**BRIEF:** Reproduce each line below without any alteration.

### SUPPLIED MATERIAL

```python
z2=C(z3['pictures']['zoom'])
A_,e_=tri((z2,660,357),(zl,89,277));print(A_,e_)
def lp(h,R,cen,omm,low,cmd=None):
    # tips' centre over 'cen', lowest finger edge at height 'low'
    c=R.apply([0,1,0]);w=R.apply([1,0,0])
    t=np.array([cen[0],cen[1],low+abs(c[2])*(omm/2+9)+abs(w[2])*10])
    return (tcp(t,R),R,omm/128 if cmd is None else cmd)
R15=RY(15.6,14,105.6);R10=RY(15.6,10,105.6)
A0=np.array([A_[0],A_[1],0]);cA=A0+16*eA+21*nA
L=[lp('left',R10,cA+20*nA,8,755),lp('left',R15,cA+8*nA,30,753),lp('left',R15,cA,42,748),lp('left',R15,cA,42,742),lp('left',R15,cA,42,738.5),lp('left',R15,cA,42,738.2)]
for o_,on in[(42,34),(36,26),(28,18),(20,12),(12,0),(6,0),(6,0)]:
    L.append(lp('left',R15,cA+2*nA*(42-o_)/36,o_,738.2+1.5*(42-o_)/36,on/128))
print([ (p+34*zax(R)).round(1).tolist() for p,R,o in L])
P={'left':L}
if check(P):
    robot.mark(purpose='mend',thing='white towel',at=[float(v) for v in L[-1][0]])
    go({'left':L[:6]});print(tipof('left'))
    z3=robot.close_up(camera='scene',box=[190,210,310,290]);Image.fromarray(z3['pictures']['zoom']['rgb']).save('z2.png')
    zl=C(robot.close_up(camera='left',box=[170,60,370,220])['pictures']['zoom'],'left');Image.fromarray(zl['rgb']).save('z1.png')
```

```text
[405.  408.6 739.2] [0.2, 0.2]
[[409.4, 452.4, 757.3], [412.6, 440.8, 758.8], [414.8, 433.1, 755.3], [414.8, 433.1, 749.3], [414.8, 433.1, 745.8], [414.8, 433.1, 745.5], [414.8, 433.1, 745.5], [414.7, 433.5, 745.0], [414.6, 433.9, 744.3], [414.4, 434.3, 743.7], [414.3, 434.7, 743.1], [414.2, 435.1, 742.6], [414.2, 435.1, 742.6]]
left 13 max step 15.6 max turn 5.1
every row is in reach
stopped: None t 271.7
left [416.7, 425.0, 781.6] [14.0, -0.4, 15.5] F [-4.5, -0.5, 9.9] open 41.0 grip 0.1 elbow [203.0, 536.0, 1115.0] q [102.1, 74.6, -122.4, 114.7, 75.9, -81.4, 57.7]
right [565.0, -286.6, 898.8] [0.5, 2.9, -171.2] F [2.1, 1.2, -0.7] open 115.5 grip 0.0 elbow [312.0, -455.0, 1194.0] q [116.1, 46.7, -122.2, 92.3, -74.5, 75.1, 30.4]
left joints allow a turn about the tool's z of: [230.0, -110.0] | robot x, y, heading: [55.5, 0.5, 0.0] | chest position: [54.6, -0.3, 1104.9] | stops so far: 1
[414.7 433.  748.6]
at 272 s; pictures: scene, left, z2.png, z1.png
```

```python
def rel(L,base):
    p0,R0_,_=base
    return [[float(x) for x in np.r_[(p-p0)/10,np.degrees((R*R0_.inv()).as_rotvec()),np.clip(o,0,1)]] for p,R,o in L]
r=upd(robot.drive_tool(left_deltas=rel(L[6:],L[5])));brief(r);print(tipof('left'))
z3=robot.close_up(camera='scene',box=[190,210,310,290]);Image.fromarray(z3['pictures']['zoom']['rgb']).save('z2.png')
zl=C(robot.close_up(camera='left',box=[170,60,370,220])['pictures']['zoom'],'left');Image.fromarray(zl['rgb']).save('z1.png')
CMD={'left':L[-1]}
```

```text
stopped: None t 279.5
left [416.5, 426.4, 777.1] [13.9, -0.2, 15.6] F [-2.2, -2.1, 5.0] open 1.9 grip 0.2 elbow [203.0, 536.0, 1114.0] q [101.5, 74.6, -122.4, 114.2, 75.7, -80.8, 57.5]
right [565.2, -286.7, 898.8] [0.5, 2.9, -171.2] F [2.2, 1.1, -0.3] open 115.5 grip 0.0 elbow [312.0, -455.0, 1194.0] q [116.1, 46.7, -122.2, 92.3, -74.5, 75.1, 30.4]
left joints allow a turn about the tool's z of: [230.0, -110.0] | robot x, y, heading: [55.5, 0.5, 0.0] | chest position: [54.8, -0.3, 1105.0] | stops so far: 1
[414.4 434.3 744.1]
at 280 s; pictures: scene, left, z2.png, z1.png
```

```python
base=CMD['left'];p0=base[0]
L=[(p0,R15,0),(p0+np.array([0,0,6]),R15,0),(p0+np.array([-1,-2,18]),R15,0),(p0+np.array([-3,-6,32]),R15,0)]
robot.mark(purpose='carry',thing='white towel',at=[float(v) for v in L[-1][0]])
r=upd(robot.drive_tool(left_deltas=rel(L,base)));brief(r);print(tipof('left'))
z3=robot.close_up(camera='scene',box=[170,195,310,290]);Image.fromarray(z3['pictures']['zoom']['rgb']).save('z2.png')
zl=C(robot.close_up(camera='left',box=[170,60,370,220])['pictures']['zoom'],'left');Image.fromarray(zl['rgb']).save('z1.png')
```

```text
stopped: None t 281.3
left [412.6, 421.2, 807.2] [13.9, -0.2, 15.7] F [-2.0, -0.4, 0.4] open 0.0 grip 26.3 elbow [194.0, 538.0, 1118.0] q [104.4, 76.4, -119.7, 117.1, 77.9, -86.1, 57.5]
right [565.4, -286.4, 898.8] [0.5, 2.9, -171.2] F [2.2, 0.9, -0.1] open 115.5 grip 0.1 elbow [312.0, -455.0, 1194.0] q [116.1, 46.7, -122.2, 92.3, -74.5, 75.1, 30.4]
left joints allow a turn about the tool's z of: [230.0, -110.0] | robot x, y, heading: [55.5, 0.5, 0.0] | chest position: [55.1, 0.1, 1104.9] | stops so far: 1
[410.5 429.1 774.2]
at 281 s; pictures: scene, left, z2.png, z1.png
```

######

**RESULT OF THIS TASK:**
```python
z2=C(z3['pictures']['zoom'])
A_,e_=tri((z2,660,357),(zl,89,277));print(A_,e_)
def lp(h,R,cen,omm,low,cmd=None):
    # tips' centre over 'cen', lowest finger edge at height 'low'
    c=R.apply([0,1,0]);w=R.apply([1,0,0])
    t=np.array([cen[0],cen[1],low+abs(c[2])*(omm/2+9)+abs(w[2])*10])
    return (tcp(t,R),R,omm/128 if cmd is None else cmd)
R15=RY(15.6,14,105.6);R10=RY(15.6,10,105.6)
A0=np.array([A_[0],A_[1],0]);cA=A0+16*eA+21*nA
L=[lp('left',R10,cA+20*nA,8,755),lp('left',R15,cA+8*nA,30,753),lp('left',R15,cA,42,748),lp('left',R15,cA,42,742),lp('left',R15,cA,42,738.5),lp('left',R15,cA,42,738.2)]
for o_,on in[(42,34),(36,26),(28,18),(20,12),(12,0),(6,0),(6,0)]:
    L.append(lp('left',R15,cA+2*nA*(42-o_)/36,o_,738.2+1.5*(42-o_)/36,on/128))
print([ (p+34*zax(R)).round(1).tolist() for p,R,o in L])
P={'left':L}
if check(P):
    robot.mark(purpose='mend',thing='white towel',at=[float(v) for v in L[-1][0]])
    go({'left':L[:6]});print(tipof('left'))
    z3=robot.close_up(camera='scene',box=[190,210,310,290]);Image.fromarray(z3['pictures']['zoom']['rgb']).save('z2.png')
    zl=C(robot.close_up(camera='left',box=[170,60,370,220])['pictures']['zoom'],'left');Image.fromarray(zl['rgb']).save('z1.png')
```

```text
[405.  408.6 739.2] [0.2, 0.2]
[[409.4, 452.4, 757.3], [412.6, 440.8, 758.8], [414.8, 433.1, 755.3], [414.8, 433.1, 749.3], [414.8, 433.1, 745.8], [414.8, 433.1, 745.5], [414.8, 433.1, 745.5], [414.7, 433.5, 745.0], [414.6, 433.9, 744.3], [414.4, 434.3, 743.7], [414.3, 434.7, 743.1], [414.2, 435.1, 742.6], [414.2, 435.1, 742.6]]
left 13 max step 15.6 max turn 5.1
every row is in reach
stopped: None t 271.7
left [416.7, 425.0, 781.6] [14.0, -0.4, 15.5] F [-4.5, -0.5, 9.9] open 41.0 grip 0.1 elbow [203.0, 536.0, 1115.0] q [102.1, 74.6, -122.4, 114.7, 75.9, -81.4, 57.7]
right [565.0, -286.6, 898.8] [0.5, 2.9, -171.2] F [2.1, 1.2, -0.7] open 115.5 grip 0.0 elbow [312.0, -455.0, 1194.0] q [116.1, 46.7, -122.2, 92.3, -74.5, 75.1, 30.4]
left joints allow a turn about the tool's z of: [230.0, -110.0] | robot x, y, heading: [55.5, 0.5, 0.0] | chest position: [54.6, -0.3, 1104.9] | stops so far: 1
[414.7 433.  748.6]
at 272 s; pictures: scene, left, z2.png, z1.png
```

```python
def rel(L,base):
    p0,R0_,_=base
    return [[float(x) for x in np.r_[(p-p0)/10,np.degrees((R*R0_.inv()).as_rotvec()),np.clip(o,0,1)]] for p,R,o in L]
r=upd(robot.drive_tool(left_deltas=rel(L[6:],L[5])));brief(r);print(tipof('left'))
z3=robot.close_up(camera='scene',box=[190,210,310,290]);Image.fromarray(z3['pictures']['zoom']['rgb']).save('z2.png')
zl=C(robot.close_up(camera='left',box=[170,60,370,220])['pictures']['zoom'],'left');Image.fromarray(zl['rgb']).save('z1.png')
CMD={'left':L[-1]}
```

```text
stopped: None t 279.5
left [416.5, 426.4, 777.1] [13.9, -0.2, 15.6] F [-2.2, -2.1, 5.0] open 1.9 grip 0.2 elbow [203.0, 536.0, 1114.0] q [101.5, 74.6, -122.4, 114.2, 75.7, -80.8, 57.5]
right [565.2, -286.7, 898.8] [0.5, 2.9, -171.2] F [2.2, 1.1, -0.3] open 115.5 grip 0.0 elbow [312.0, -455.0, 1194.0] q [116.1, 46.7, -122.2, 92.3, -74.5, 75.1, 30.4]
left joints allow a turn about the tool's z of: [230.0, -110.0] | robot x, y, heading: [55.5, 0.5, 0.0] | chest position: [54.8, -0.3, 1105.0] | stops so far: 1
[414.4 434.3 744.1]
at 280 s; pictures: scene, left, z2.png, z1.png
```

```python
base=CMD['left'];p0=base[0]
L=[(p0,R15,0),(p0+np.array([0,0,6]),R15,0),(p0+np.array([-1,-2,18]),R15,0),(p0+np.array([-3,-6,32]),R15,0)]
robot.mark(purpose='carry',thing='white towel',at=[float(v) for v in L[-1][0]])
r=upd(robot.drive_tool(left_deltas=rel(L,base)));brief(r);print(tipof('left'))
z3=robot.close_up(camera='scene',box=[170,195,310,290]);Image.fromarray(z3['pictures']['zoom']['rgb']).save('z2.png')
zl=C(robot.close_up(camera='left',box=[170,60,370,220])['pictures']['zoom'],'left');Image.fromarray(zl['rgb']).save('z1.png')
```

```text
stopped: None t 281.3
left [412.6, 421.2, 807.2] [13.9, -0.2, 15.7] F [-2.0, -0.4, 0.4] open 0.0 grip 26.3 elbow [194.0, 538.0, 1118.0] q [104.4, 76.4, -119.7, 117.1, 77.9, -86.1, 57.5]
right [565.4, -286.4, 898.8] [0.5, 2.9, -171.2] F [2.2, 0.9, -0.1] open 115.5 grip 0.1 elbow [312.0, -455.0, 1194.0] q [116.1, 46.7, -122.2, 92.3, -74.5, 75.1, 30.4]
left joints allow a turn about the tool's z of: [230.0, -110.0] | robot x, y, heading: [55.5, 0.5, 0.0] | chest position: [55.1, 0.1, 1104.9] | stops so far: 1
[410.5 429.1 774.2]
at 281 s; pictures: scene, left, z2.png, z1.png
```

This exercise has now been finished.